Curriculum Co-design for Cultural Safety Training of Medical Students in Colombia: Protocol for a Qualitative Study

  • Juan Pimentel
  • Germán Zuluaga
  • Andrés Isaza-Restrepo
  • Adriana Molina
  • Anne Cockcroft
  • Neil Andersson
Keywords: Cultural safety, participatory research, medical education, Colombia, thematic analysis.


Background: Cultural safety in medical training encourages practitioners, in a culturally congruent way, to acknowledge the validity of their patients' worldviews.(Allan & Smylie, 2015) Lack of cultural safety is linked to ethnic health disparities and ineffective health services.(Institute of Medicine (U.S.). Committee on Understanding and Eliminating Racial and Ethnic Disparities in Health Care, 2003)

There is growing agreement about the need to train medical students to provide care that is congruent with the cultural needs of patients.(Liaison Committee on Medical Education, 2017; Vogel, 2018) Colombian medical schools do not currently provide training in cultural safety.

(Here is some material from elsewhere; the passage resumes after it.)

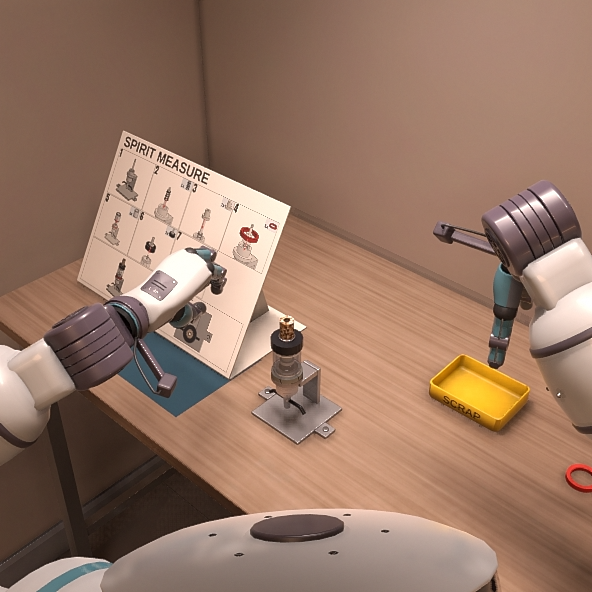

Objective: The aim of this qualitative study is to: (i) document the opinions of stakeholders on what a curriculum in cultural safety should teach to medical students; and (ii) use this understanding to co-design a curriculum for cultural safety training of Colombian medical students.

Methods: Three different groups of stakeholders will co-design the curriculum: (i) 10 traditional medicine users from the “Seed of life” community organization in Cota, Colombia; (ii) 25 senior medical students from La Sabana University, Colombia; and (iii) 20 cultural safety experts from the Center for Intercultural Medical Studies (CEMI) in Colombia and Participatory Research at McGill (PRAM) in Canada.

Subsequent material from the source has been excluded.